The next step is to travel across time.
“Time travel is possible if you record the status of the planet across time and can remember it at any moment,” Lebaradian explained.
“Not only can you now teleport to that planet,” he added, “but you can also obliterate your chronology and travel backward in time, as well as explore that destination at any moment.”
Finally, if these simulations are precise enough, we will be able to predict what will happen next.
“If you have an incredibly accurate simulator and truly predict what will happen in the future, you can practically time travel to the future if you understand the rules of physics well enough,” Lebaredian explained.
“You can compute not just one potential future, but many different futures,” he continued, describing how this may allow city planners to understand what can happen when they remodel a city, build a road, and adjust traffic systems to discover “the greatest possible future.”
These digital twins, which are tremendously compute-intensive and need precisely timed networking with extremely low latency, are being unlocked by modern supercomputing.
“We need a new supercomputer,” Lebaradian added, “one that can speed artificial intelligence and execute these large simulations in genuine real-time.”
To achieve precise timing, GPU-accelerated systems must be tuned at every system layer.
These systems will have to function in the data center and at the network’s edge to deliver data into virtual simulations with pinpoint accuracy.
Such systems will be critical for progress on both local and big dimensions, such as medicine development and climate simulation.
“We need to mimic our climate in a way that’s never been done before, with a precision that’s never been done before, and we need to trust that our simulations are truly predictive and correct,” Lebaradian added.
“Lean, Green, and Digital” is the slogan of BMW’s iFACTORY.
BMW’s Melchiorre gave an example of how this wide vision is being used in the automaker’s current efforts to become “lean, green, and digital.”
BMW has created intricate digital twins that simulate its manufacturing in real-time, with people and robots interacting in the same environment.
It’s a project that spans the production floor, the data center, and the company’s whole supply chain. Millions of moving components and pieces are involved in this digital counterpart, linked to a massive supply chain.
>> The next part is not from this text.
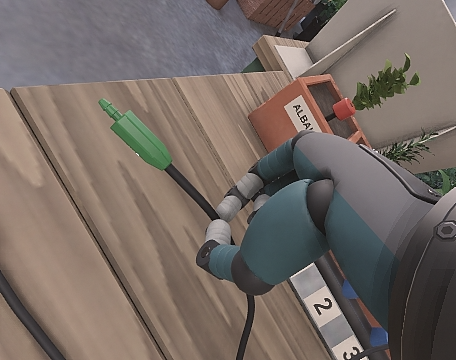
Melchiorre took his audience through various instances of how digital twins might be used to mimic how industrial machines, robots, and people would interact in the future.
He also highlighted how NVIDIA technology is used to mimic whole factories before they are built.
Melchiorre displayed an aerial photograph of the location in Hungary where BMW is constructing a new facility. The digital factory is 80 percent built, but the real-world facility is still mainly open.
Melchiorre noted, “This will be the first plant where we will have a complete digital twin long before manufacturing begins.”